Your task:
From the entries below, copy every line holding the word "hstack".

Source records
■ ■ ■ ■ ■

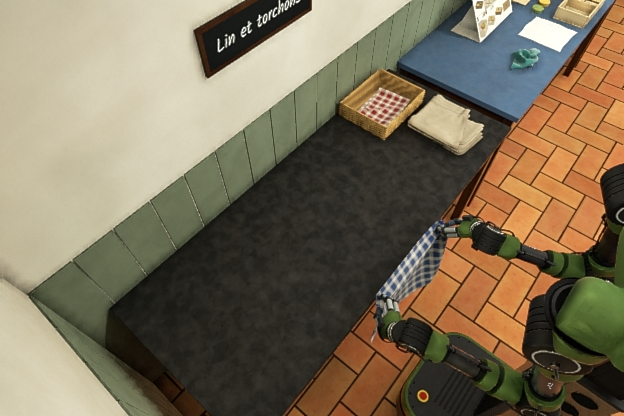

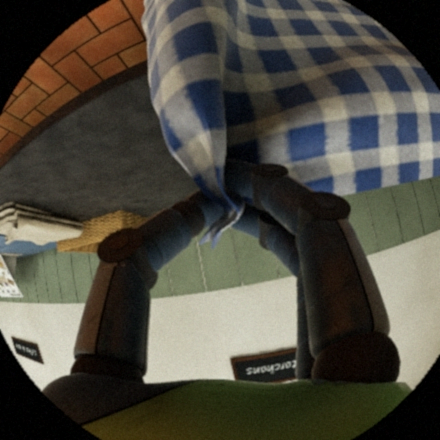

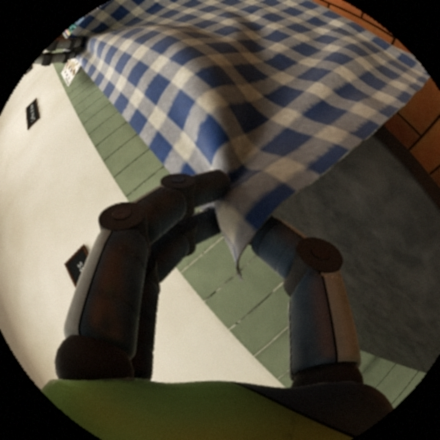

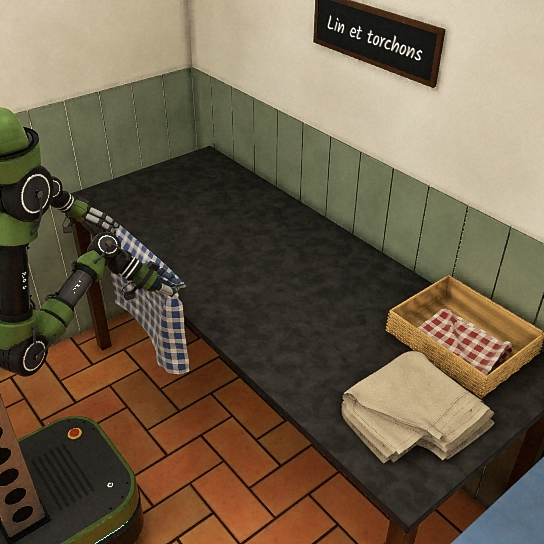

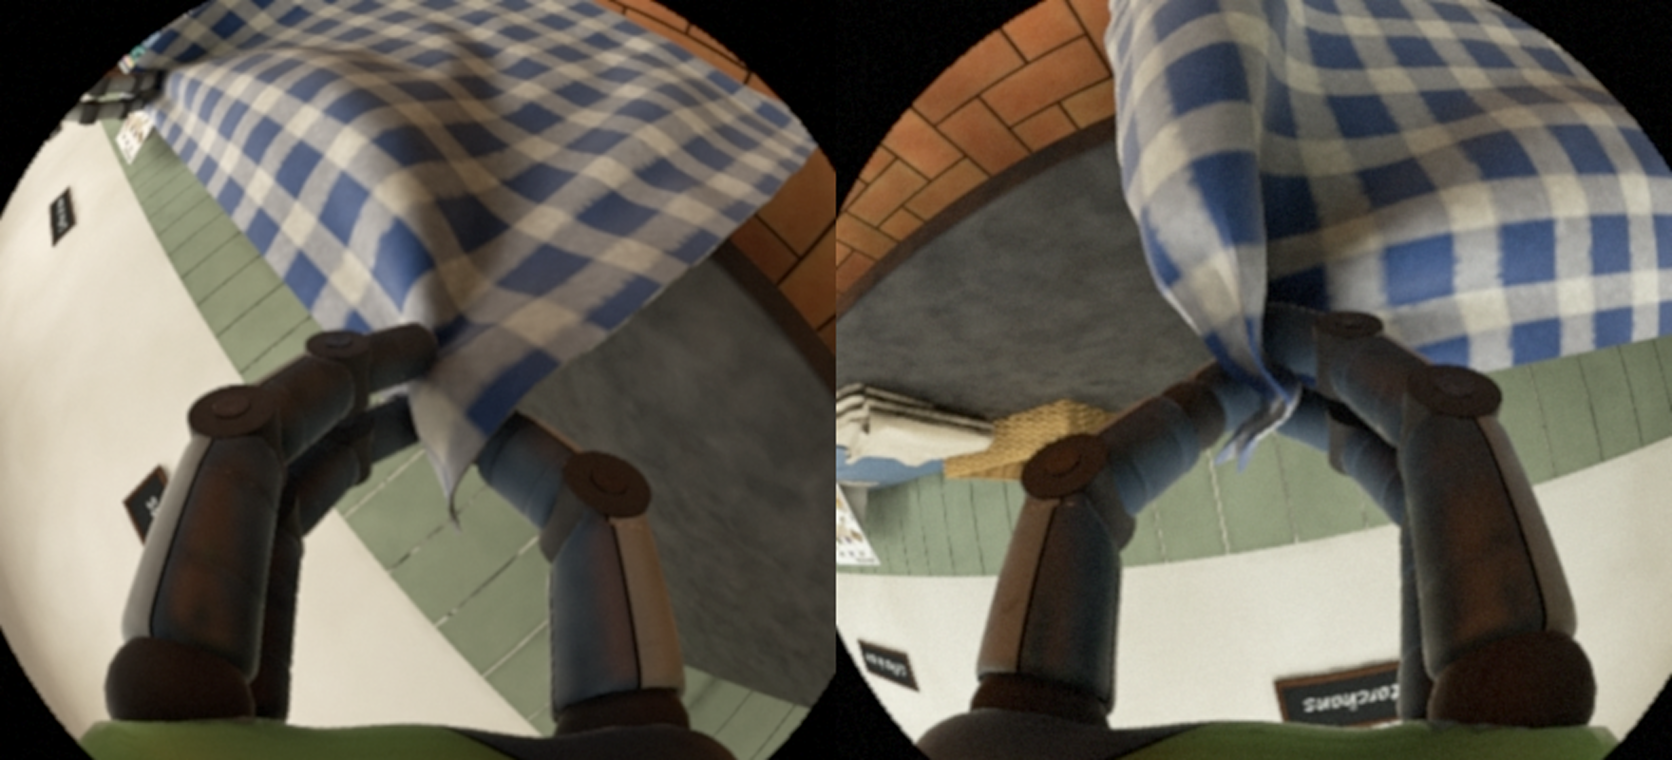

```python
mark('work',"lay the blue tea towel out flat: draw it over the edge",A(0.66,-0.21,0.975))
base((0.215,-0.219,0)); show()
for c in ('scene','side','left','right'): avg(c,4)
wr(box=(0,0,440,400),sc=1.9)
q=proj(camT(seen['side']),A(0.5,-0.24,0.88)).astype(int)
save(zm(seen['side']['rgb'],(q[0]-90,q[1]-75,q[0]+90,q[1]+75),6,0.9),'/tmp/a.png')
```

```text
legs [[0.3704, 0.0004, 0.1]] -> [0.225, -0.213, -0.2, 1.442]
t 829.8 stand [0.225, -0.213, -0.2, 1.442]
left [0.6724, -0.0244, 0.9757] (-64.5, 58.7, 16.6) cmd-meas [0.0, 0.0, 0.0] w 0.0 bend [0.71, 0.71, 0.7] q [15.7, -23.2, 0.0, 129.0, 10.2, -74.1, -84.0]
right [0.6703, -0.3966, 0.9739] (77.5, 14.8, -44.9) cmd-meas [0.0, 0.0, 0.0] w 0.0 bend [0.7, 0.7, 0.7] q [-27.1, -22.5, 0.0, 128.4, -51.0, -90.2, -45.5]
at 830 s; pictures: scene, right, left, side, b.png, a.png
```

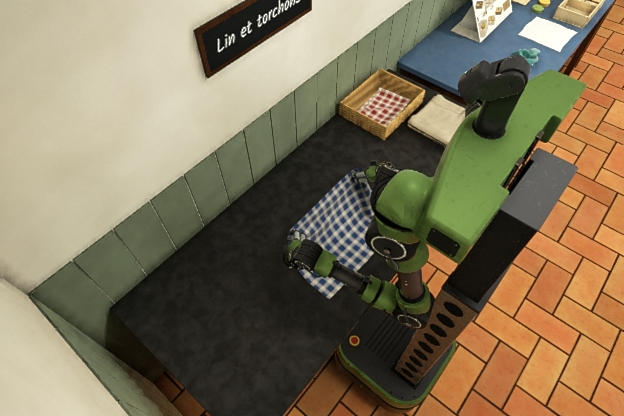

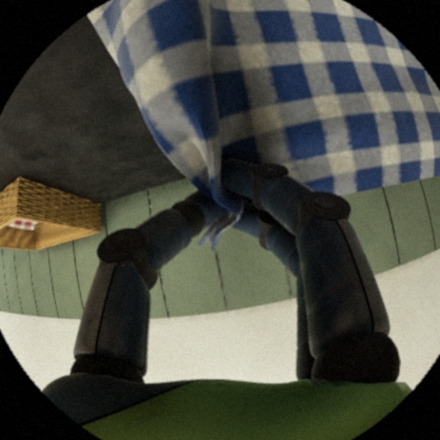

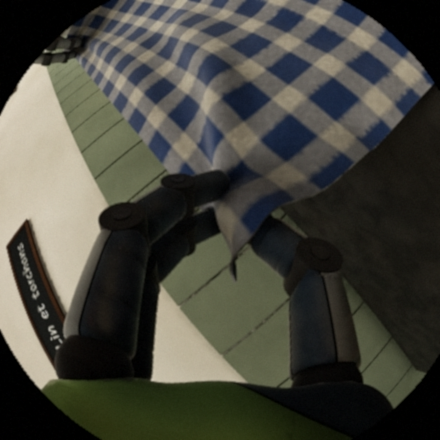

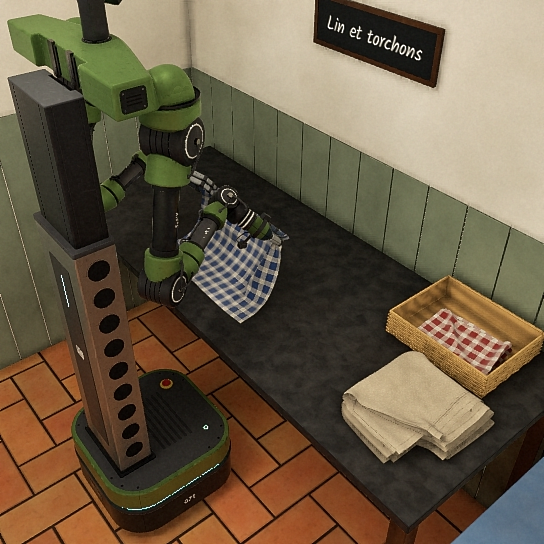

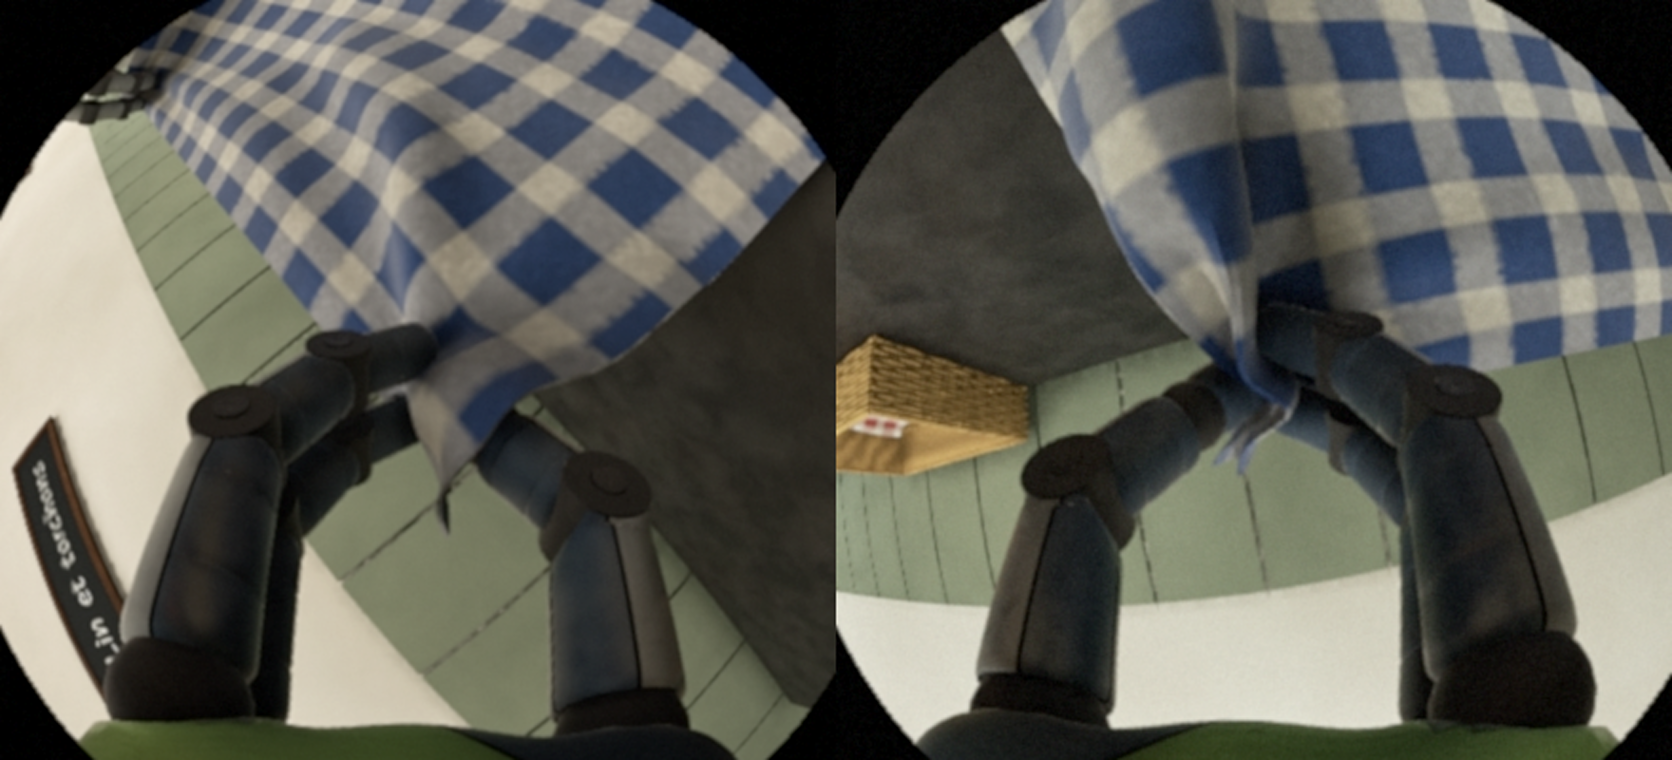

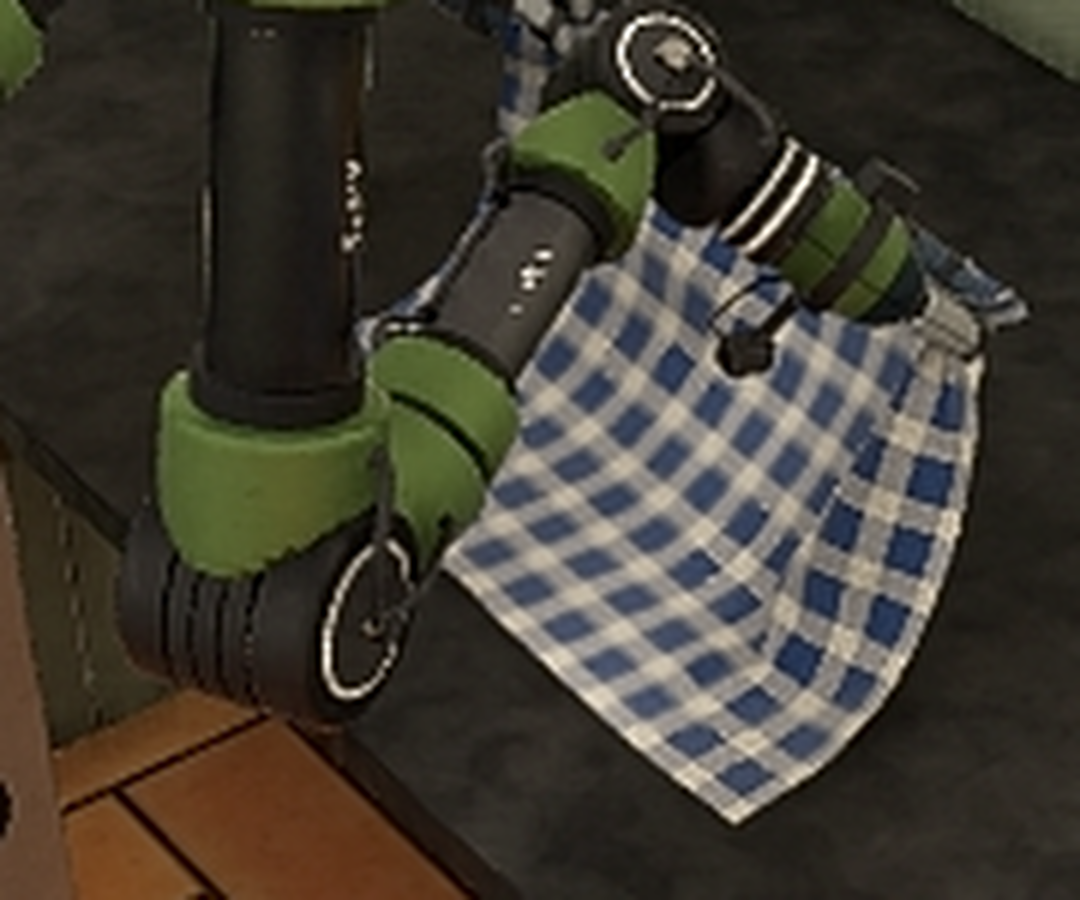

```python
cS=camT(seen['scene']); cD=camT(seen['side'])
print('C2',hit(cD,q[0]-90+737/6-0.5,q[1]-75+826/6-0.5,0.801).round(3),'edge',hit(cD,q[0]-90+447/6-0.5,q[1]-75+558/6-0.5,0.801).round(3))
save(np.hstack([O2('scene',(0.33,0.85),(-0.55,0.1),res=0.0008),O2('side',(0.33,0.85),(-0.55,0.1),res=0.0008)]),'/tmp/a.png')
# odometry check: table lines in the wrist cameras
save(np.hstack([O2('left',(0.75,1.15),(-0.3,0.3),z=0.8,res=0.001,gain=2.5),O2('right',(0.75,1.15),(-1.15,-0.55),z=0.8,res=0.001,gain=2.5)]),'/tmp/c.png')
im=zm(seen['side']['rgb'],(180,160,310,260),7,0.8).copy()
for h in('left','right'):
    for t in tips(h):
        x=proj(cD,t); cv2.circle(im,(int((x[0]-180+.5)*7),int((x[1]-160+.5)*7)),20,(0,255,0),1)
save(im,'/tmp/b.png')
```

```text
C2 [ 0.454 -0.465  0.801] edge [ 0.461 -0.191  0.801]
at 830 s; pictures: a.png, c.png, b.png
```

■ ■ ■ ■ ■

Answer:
save(np.hstack([O2('scene',(0.33,0.85),(-0.55,0.1),res=0.0008),O2('side',(0.33,0.85),(-0.55,0.1),res=0.0008)]),'/tmp/a.png')
save(np.hstack([O2('left',(0.75,1.15),(-0.3,0.3),z=0.8,res=0.001,gain=2.5),O2('right',(0.75,1.15),(-1.15,-0.55),z=0.8,res=0.001,gain=2.5)]),'/tmp/c.png')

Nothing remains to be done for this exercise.